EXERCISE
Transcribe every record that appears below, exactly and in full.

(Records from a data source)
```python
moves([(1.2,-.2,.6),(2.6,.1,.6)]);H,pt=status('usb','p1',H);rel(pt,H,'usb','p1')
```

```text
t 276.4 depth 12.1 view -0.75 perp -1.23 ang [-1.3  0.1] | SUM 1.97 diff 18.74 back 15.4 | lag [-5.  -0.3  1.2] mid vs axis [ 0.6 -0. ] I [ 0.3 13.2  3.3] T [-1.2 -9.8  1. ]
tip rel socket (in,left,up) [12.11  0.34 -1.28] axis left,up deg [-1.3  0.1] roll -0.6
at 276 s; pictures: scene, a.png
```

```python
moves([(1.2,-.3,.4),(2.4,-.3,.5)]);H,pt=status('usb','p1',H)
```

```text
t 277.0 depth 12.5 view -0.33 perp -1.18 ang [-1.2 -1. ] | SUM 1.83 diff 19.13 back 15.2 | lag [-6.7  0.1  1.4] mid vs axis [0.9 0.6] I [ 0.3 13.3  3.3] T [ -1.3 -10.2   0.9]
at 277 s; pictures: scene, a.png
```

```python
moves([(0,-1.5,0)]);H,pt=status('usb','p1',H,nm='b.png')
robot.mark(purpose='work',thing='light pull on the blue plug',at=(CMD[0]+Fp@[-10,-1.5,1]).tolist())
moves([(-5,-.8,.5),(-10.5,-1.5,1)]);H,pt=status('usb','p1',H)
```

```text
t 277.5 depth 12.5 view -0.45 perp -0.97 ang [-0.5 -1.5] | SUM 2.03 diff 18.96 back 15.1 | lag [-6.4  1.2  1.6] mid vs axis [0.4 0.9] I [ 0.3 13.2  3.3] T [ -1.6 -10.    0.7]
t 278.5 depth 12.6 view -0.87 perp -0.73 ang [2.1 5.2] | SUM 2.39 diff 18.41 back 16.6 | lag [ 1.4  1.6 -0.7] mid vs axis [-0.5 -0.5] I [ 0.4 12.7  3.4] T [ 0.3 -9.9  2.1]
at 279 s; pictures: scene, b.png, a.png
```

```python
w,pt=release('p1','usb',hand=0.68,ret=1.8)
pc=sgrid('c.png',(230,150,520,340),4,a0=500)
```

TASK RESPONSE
```python
moves([(1.2,-.2,.6),(2.6,.1,.6)]);H,pt=status('usb','p1',H);rel(pt,H,'usb','p1')
```

```text
t 276.4 depth 12.1 view -0.75 perp -1.23 ang [-1.3  0.1] | SUM 1.97 diff 18.74 back 15.4 | lag [-5.  -0.3  1.2] mid vs axis [ 0.6 -0. ] I [ 0.3 13.2  3.3] T [-1.2 -9.8  1. ]
tip rel socket (in,left,up) [12.11  0.34 -1.28] axis left,up deg [-1.3  0.1] roll -0.6
at 276 s; pictures: scene, a.png
```

```python
moves([(1.2,-.3,.4),(2.4,-.3,.5)]);H,pt=status('usb','p1',H)
```

```text
t 277.0 depth 12.5 view -0.33 perp -1.18 ang [-1.2 -1. ] | SUM 1.83 diff 19.13 back 15.2 | lag [-6.7  0.1  1.4] mid vs axis [0.9 0.6] I [ 0.3 13.3  3.3] T [ -1.3 -10.2   0.9]
at 277 s; pictures: scene, a.png
```

```python
moves([(0,-1.5,0)]);H,pt=status('usb','p1',H,nm='b.png')
robot.mark(purpose='work',thing='light pull on the blue plug',at=(CMD[0]+Fp@[-10,-1.5,1]).tolist())
moves([(-5,-.8,.5),(-10.5,-1.5,1)]);H,pt=status('usb','p1',H)
```

```text
t 277.5 depth 12.5 view -0.45 perp -0.97 ang [-0.5 -1.5] | SUM 2.03 diff 18.96 back 15.1 | lag [-6.4  1.2  1.6] mid vs axis [0.4 0.9] I [ 0.3 13.2  3.3] T [ -1.6 -10.    0.7]
t 278.5 depth 12.6 view -0.87 perp -0.73 ang [2.1 5.2] | SUM 2.39 diff 18.41 back 16.6 | lag [ 1.4  1.6 -0.7] mid vs axis [-0.5 -0.5] I [ 0.4 12.7  3.4] T [ 0.3 -9.9  2.1]
at 279 s; pictures: scene, b.png, a.png
```

```python
w,pt=release('p1','usb',hand=0.68,ret=1.8)
pc=sgrid('c.png',(230,150,520,340),4,a0=500)
```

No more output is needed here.